The air-conditioning system pumped cold air even during frigid winter nights on the high desert. To fall asleep under his thin blanket, Romulo Avelica Gonzalez, then 48, wore two pairs of socks, wrapped his feet in bath towels and tried to bring his mind to a warmer place.

In the blur between consciousness and dreaming, he found himself at home in Lincoln Heights, walking through his living room and kitchen, into the bedroom of his three youngest daughters, their breath rising and falling, fast asleep.

He woke up on a bunk bed behind bars.

After 25 years in California, Avelica was stuck in immigration detention, wondering when, or if, he would be reunited with his family.

Until that morning last year, he was part of the largely anonymous army of immigrant workers who are the economic backbone of Southern California — cooking for nearly minimum wage to support his family’s modest life. Then, his arrest made him national news, the subject of protests, vigils, prayers and countless articles.

The ensuing months-long saga would galvanize a family and spread fear in one of L.A.’s oldest neighborhoods, becoming a very public test case of President Trump’s immigration crackdown. Many in Lincoln Heights wanted to know: What would happen to Romulo Avelica Gonzalez?

Yuleni, right, and her classmates from Academia Avance charter school gather outside Los Angeles Superior Court to support Yuleni’s father, Romulo Avelica Gonzalez. (Irfan Khan / Los Angeles Times)

In the back of his mind, he had known that federal authorities were after him.

Seven years after illegally walking across the border at Tijuana, Avelica was busted for driving with a stolen vehicle registration tag he had bought from a friend — a common crime among immigrants without legal status, who at the time were not permitted to drive. And in 2008, he was convicted of drunk driving, setting off deportation proceedings.

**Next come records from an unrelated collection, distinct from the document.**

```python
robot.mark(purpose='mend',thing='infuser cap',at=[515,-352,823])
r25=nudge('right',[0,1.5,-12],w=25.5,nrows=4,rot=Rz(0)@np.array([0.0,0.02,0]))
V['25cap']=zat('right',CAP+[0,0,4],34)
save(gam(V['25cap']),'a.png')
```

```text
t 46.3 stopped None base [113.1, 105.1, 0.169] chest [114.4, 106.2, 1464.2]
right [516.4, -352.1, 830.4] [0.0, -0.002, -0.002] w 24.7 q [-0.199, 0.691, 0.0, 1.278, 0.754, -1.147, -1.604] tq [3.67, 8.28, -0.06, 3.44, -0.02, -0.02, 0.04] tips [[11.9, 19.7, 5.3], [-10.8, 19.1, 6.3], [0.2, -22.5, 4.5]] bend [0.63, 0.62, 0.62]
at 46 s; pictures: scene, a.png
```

In 2016, his family heard a knock at their door. They peeked out a window to see eight immigration agents telling Avelica to come outside. He declined. They didn’t have a warrant.

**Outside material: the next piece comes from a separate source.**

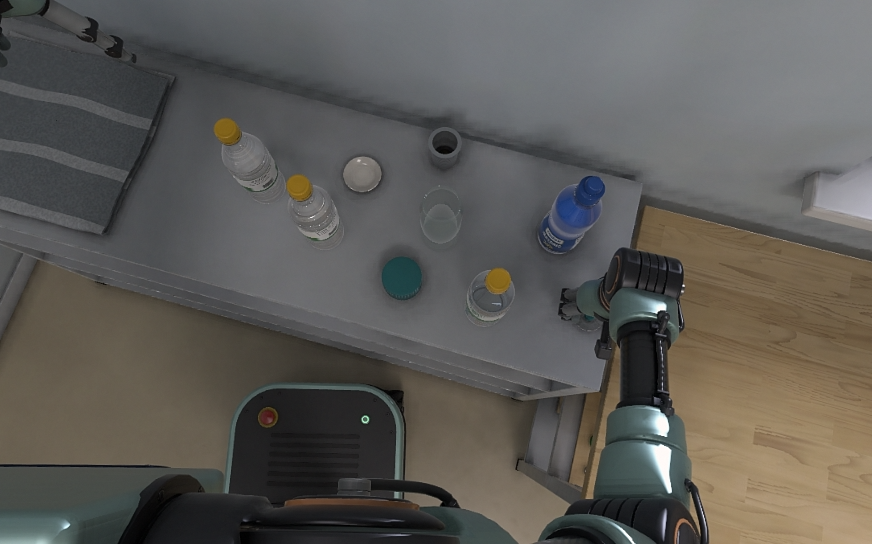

“We’ll get you someday,” he remembers an agent telling him.

The family stayed at his sister’s apartment for the next two months for fear the agents would return.

After a year, Avelica began to relax again.

His life was his family. He trained his daughters in soccer and rode his bike alongside them as they prepared for the Los Angeles Marathon. He followed their schoolwork like a hawk, rewarding them for A’s with seafood dinners at El Rincon de Guayabitos.

Avelica with his daughters Jocelyn, Fatima and Yuleni when they were young.

On Feb. 28, 2017, after a late shift prepping food and washing dishes at a Mexican restaurant, he woke up at 6:30 a.m. to drive his girls to school. He and his wife, Norma, had just dropped off their youngest, Yuleni, then 12, and were headed to Academia Avance’s eighth-grade campus with Fatima, 13, when he saw lights flash behind him.

He felt a tingle of fear and wondered why he was being pulled over.

An unmarked black sedan pulled in front of him while another nosed in behind, forcing him to stop.

An agent wearing a windbreaker with “POLICE” written on it told him he was with ICE — U.S. Immigration and Customs Enforcement.

The agent told Avelica he had a final order of deportation. Avelica said that as he stepped out, the agent pushed him against the car and handcuffed him.

He turned to his family and yelled, “Record this!” After all of the videos showing police shootings, he wanted proof of the moment.

Fatima filmed with her phone as she broke down, fearing she’d never see her Apá again. Her barely restrained sobs underscored the video, low and unrelenting.

“Don’t cry,” Norma told her. “We have to be strong.”

As Avelica sat in the agents’ car, his grim long-term reality sunk in. They told him he’d be on a bus to Tijuana that afternoon.

Instead, his family mobilized. Just 15 minutes before his bus was to take off for Mexico, a lawyer filed for an emergency stay of his deportation. Authorities diverted him to the Adelanto Detention Facility near Victorville.